Caroline Fourest dut rappeler que « pendant toute son histoire, Charlie Hebdo a publié cent fois plus de caricatures contre l'Eglise catholique que contre les fanatiques musulmans ». Pour elle, et pour nous, « résister à la peur (...), c'est tout l'enjeu ». Non l'enjeu d'une « guerre des civilisations », ou d'une « guerre contre la barbarie » : l'enjeu d'une guerre contre la bêtise. Et contre l'hypocrisie qui, sitôt le carnage connu dans toute son ampleur, avait ouvert le festival des restrictions de solidarité, y compris en Suisse. Cela avait commencé par des protestations d'innocence de la religion au nom de laquelle le crime fut commis : c'est l'Institut culturel musulman de Suisse affirmant que « ces actes ne font pas partie d'une religion »  mais sont le faits d'individus « qui tuent au nom de leur phobie et mettent cela sur le compte de Dieu ». Qui, il est vrai, a compte ouvert quand il s'agit de couvrir des massacres... Le pas suivant, ce fut l'expression d'une certaine « ompréhension» pour les mobiles des assassins : ainsi,  le « Conseil national islamique suisse » se disant « choqué » par le carnage de Charlie Hebdo, s'est empressé de dire sa compréhension pour le « mécontentement répandu avec les provocations répétées du magazine satirique », tout en ajoutant que « cela ne justifie pas l'usage de la violence ». Mais sans doute celui de la censure préalable : Il ne faut pas tuer les dessinateurs et les écrivains mais seulement leur interdire de publier...
Or s'il est insupportable que l'on exige des musulmans qu'ils se désolidarisent d'actes comme le carnage de Charlie comme s'ils en étaient tous a priori complices, il l'est tout autant de les considérer comme ontologiquement incapables de supporter que l'on rie de tel ou tel aspect de leur religion (voire de leur religion elle-même) comme on rit de tel ou tel aspect du christianisme (voire du christianisme lui-même). Traiter l'islam comme on traite les autres religions n'est pas une manifestation d'islamophobie, mais une manière de poser un signe d'égalité entre elles, a rappelé Caroline Fourest (qui ne prône d'ailleurs pas une liberté d'expression sans limite, mais un « droit au blasphème » en tant que remise en cause des tabous). Se souvient-on, dans nos pays, de l'incroyable violence rhétorique des textes (et des images) lancés par les Réformateurs contre l'Eglise de Rome, qualifiée de « grande putain » et son pape d'«étron du diable» ? Si Charlie Hebdo s'en est pris à l'islam, c'est bien parce que l'islam fait désormais partie de notre « paysage religieux » et qu'un journal foncièrement irréligieux comme Charlie, ne pouvait pas ne pas s'en prendre à lui comme il s'en prend aux autres religions.

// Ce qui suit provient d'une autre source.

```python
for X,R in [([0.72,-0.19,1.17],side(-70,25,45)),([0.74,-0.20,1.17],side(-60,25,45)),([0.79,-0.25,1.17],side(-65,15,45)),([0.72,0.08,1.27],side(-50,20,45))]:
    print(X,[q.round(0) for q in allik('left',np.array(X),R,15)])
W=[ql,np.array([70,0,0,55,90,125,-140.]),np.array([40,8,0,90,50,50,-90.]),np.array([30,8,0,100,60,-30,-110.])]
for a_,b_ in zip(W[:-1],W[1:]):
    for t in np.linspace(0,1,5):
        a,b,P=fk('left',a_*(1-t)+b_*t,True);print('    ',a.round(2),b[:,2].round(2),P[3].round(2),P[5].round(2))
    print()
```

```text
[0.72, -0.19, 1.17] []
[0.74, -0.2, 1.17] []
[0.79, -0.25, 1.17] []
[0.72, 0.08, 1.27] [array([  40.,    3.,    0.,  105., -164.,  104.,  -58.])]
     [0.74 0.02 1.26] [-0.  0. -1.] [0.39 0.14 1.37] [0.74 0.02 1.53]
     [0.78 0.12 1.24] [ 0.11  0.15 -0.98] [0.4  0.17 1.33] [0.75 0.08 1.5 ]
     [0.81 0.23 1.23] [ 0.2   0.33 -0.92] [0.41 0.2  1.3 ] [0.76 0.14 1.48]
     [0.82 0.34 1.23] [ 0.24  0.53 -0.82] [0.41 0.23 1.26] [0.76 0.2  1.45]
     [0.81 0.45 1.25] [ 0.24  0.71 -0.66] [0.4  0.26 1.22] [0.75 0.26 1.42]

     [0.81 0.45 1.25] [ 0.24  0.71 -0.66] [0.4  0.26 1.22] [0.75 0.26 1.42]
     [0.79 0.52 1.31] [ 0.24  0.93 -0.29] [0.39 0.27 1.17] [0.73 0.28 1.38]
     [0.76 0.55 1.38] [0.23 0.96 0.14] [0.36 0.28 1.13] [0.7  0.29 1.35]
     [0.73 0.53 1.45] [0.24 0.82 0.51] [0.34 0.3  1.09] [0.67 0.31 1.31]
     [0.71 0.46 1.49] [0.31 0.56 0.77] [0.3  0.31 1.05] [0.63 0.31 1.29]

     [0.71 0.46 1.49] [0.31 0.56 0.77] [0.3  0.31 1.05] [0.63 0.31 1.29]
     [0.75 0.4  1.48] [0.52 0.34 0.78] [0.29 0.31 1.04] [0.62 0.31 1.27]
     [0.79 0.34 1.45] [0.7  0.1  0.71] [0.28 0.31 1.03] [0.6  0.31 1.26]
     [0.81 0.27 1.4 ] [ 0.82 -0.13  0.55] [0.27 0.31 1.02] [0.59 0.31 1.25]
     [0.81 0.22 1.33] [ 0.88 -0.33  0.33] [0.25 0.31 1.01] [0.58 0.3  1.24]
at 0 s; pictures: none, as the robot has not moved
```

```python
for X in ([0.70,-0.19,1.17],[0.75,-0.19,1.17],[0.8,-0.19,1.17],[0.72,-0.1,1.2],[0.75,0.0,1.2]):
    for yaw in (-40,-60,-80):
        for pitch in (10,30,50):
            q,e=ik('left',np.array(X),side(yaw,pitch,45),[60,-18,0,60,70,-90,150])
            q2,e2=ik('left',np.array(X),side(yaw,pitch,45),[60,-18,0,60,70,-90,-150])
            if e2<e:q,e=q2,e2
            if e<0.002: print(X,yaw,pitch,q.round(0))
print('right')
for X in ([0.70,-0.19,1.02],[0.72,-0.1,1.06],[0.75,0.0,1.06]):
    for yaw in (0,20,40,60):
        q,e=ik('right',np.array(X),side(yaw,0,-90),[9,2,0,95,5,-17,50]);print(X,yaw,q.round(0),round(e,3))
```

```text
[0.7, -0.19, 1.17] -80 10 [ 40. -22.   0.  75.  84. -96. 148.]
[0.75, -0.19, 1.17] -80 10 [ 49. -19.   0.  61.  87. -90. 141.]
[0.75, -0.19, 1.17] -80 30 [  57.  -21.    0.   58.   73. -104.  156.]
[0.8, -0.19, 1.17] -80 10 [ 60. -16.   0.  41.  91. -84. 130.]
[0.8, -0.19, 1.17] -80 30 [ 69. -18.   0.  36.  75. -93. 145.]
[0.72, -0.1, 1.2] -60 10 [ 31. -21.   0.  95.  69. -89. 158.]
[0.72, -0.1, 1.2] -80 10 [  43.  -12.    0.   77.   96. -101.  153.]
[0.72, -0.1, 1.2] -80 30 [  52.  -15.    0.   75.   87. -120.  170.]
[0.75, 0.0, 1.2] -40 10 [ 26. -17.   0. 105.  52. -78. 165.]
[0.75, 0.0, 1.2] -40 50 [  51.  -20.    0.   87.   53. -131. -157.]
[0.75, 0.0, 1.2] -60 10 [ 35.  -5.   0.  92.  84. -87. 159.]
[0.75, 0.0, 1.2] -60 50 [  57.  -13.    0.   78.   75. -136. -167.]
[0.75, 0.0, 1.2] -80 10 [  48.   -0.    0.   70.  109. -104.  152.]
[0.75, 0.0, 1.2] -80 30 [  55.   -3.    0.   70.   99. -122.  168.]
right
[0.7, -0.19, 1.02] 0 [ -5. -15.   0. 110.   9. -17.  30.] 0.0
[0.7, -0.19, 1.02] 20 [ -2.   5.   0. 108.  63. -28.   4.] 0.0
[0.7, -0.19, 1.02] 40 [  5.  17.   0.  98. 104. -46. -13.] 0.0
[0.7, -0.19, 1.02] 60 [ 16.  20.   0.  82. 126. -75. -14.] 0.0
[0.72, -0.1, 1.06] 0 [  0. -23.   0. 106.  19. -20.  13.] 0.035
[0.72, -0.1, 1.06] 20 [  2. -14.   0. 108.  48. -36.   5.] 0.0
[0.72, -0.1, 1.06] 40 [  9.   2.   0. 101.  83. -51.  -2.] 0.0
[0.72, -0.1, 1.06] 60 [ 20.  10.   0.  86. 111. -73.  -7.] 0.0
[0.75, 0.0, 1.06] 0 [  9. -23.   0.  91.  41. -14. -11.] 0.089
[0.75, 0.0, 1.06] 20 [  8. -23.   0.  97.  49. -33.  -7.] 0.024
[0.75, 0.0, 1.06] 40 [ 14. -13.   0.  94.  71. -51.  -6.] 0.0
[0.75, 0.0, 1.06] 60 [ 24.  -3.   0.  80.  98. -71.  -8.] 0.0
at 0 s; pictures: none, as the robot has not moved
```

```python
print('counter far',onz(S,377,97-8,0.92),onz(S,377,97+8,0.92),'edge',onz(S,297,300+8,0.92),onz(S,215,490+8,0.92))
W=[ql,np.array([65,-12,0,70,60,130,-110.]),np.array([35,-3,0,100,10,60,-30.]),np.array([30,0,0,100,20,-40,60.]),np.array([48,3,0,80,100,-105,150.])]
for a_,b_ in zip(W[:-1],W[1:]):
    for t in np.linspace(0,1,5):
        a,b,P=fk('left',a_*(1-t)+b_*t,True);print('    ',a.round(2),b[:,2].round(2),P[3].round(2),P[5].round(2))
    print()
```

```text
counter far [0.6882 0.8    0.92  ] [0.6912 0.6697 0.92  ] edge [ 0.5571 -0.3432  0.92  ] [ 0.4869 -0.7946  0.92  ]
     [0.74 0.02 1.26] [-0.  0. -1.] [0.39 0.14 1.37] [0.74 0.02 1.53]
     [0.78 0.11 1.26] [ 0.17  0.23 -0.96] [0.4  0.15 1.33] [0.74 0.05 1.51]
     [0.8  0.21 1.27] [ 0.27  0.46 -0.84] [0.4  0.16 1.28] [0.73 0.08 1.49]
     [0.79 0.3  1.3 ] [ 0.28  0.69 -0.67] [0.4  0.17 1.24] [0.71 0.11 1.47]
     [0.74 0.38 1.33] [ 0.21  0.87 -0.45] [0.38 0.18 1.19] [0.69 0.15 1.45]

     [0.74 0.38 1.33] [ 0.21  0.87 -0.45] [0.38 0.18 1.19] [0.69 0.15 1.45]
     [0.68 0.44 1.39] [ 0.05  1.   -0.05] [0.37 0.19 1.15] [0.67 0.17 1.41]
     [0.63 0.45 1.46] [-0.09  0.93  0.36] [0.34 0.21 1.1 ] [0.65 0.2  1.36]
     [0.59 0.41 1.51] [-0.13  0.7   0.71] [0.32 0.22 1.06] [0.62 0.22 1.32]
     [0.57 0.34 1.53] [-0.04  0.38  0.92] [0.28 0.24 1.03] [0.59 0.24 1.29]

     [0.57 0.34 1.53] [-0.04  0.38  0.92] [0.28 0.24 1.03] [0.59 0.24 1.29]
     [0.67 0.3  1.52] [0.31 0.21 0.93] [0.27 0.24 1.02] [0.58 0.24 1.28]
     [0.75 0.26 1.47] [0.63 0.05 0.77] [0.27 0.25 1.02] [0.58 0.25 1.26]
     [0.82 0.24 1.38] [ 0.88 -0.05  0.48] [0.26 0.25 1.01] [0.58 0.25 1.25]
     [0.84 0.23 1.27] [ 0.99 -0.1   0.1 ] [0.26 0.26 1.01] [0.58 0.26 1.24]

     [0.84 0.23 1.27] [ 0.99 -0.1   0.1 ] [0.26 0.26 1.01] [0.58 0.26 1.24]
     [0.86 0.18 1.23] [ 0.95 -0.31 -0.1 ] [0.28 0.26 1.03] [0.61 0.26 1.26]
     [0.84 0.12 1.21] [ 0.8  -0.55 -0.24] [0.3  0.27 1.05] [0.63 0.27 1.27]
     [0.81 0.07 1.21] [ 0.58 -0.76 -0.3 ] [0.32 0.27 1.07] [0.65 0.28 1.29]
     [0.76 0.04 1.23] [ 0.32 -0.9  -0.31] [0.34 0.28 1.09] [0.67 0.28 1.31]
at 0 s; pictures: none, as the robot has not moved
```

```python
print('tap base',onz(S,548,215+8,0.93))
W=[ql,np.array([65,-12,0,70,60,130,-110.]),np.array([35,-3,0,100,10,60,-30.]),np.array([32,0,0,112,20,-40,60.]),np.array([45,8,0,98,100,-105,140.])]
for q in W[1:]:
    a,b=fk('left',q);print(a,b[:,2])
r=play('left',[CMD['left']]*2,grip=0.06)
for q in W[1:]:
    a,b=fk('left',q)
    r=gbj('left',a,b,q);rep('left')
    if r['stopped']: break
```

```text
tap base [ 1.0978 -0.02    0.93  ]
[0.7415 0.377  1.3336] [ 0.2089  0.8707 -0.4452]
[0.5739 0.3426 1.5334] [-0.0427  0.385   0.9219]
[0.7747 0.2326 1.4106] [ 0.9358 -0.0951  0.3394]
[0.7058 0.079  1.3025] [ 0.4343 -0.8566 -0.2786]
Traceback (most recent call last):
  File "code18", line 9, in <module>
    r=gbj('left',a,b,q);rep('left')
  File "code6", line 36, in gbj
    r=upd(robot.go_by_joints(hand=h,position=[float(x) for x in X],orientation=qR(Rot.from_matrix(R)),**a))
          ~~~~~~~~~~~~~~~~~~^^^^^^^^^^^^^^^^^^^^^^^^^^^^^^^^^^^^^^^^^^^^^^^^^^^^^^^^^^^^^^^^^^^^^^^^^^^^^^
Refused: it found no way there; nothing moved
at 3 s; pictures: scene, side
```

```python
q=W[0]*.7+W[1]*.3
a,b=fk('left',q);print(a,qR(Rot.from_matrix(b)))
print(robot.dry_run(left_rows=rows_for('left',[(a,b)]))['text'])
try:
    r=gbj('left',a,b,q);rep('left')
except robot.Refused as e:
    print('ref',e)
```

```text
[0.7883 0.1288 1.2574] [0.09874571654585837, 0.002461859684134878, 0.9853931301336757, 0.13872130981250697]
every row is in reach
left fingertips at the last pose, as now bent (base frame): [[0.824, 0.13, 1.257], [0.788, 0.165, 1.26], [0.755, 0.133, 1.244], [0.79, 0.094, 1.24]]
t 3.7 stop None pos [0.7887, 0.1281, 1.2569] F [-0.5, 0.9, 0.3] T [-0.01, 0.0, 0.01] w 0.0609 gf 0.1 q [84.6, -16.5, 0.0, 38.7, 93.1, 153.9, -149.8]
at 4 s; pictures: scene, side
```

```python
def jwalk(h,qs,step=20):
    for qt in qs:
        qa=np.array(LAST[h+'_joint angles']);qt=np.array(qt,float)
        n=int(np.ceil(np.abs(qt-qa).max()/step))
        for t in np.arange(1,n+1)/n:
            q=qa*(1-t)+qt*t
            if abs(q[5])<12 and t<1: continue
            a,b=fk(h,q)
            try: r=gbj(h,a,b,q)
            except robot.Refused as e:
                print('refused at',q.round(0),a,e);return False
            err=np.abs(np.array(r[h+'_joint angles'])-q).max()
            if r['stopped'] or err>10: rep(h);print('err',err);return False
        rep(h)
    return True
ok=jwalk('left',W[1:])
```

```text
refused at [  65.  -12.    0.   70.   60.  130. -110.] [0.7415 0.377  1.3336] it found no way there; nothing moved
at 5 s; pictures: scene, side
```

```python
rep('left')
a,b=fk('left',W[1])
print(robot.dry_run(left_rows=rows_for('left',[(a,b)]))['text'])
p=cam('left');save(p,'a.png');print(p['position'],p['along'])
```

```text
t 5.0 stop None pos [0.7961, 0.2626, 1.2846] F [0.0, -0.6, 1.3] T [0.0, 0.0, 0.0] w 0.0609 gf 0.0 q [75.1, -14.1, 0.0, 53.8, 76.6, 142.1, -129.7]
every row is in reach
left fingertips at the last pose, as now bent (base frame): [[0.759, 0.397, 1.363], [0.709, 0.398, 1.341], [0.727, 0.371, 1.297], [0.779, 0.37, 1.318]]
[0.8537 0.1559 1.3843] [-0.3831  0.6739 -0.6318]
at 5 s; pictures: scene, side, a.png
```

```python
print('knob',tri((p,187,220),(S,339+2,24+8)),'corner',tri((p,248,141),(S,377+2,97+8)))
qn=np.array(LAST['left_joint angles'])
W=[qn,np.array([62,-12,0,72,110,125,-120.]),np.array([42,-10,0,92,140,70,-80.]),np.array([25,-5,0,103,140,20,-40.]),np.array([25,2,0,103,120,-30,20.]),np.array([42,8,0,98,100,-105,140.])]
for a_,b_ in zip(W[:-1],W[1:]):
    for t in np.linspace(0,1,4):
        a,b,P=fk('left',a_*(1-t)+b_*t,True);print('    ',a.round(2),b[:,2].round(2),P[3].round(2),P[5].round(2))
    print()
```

La France paraît bien seule en ce moment à défendre (mais pour combien de temps encore ?) ce droit à rire des dieux et des prophètes, et Caroline Fourest, Charlie Hebdo et quelques autres bien peu nombreux, à gauche à ne pas vouloir transiger sur ce droit, sans lequel toute liberté d'expression est illusoire, et toute liberté religieuse amputée. Et ce sont celle-là et ceux-là que l'on va accuser d'islamophobie, c'est-à-dire d'intolérance, alors qu'ils combattent précisément toute intolérance ?

Commentaires

  1. J'approuve entièrement ce que dit Pascal sur l'occultation du débat par Aymeric Caron et sur le courage de Caroline Fourest à ONPC. J'ai pourtant des réserves sur le titre du livre de CF, qui dévoie le "droit" au blasphème en son "éloge", ce qui est tout de même différent. Quand bien même elle argumente justement sur son caractère indispensable pour avoir triomphé des censures apostoliques, ce n'était pas le sens premier du 11 janvier, qui était comme le dit Pascal une contestation horrifiée du terrorisme comme réponse et non une apologie de la caricature de Mahomet ou autres. Ce détournement en éloge me gonfle. Eloge de la liberté d'expression, certes, mais pas de toutes les expressions, que chacun est en droit de trouver exécrables ou ignominieuses (en l'occurrence ce n'est pas mon cas) sans pour autant avoir le droit d'attenter aux droits et encore moins à la vie des auteurs.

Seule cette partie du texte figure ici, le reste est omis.